Джек шагал насупившись. В прошлую субботу Заячья Губа, напившись, хвастался, что изо всех учеников он один будет мастером, и только потому, что его отец даст какую угодно взятку гильдейской комиссии. А теперь парень в трезвом виде повторяет то же самое. Да и многие из учеников болтали, что парламент провел билль, запрещающий давать звание мастера детям вилланов.[50]
— Ничего, когда ты будешь мастером, Чарлз, ты возьмешь меня к себе в помощники, — сказал он, невесело усмехнувшись.

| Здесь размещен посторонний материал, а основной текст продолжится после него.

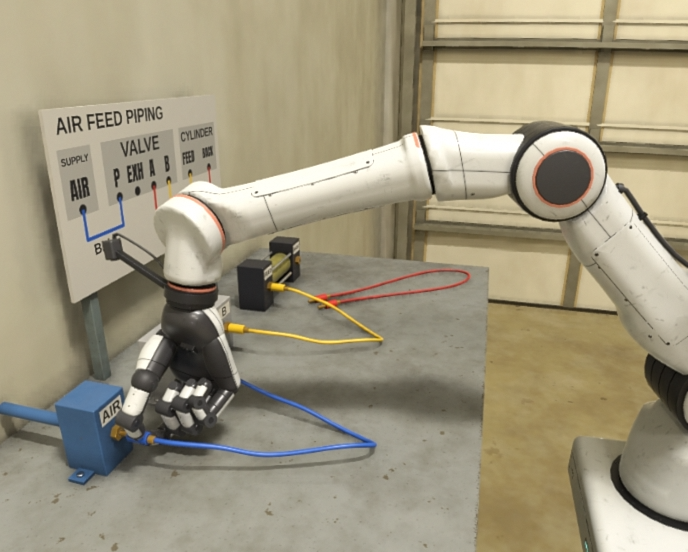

— Не буду я никогда мастером! — ответил Заячья Губа сердито. — Как только повеет весенним ветром, я куплю себе меч и щит и уйду в лес к Зеленым братьям. Только такие дураки, как ты, думают здесь в мастерской трудом пробить себе дорогу!
Дойдя до харчевни «Радость путника», Заячья Губа, не стучась, заглянул в окно.
— Подожди-ка, Соломинка, — пробормотал он. — Неужели старик не вынесет нам по кружке, подкрепиться на дорогу?
Но, сердито сплюнув, он тотчас же круто отвернулся.
50
Такой билль был проведен позже, в 1384 году. Он воспрещал детям вилланов получать какое бы то ни было образование.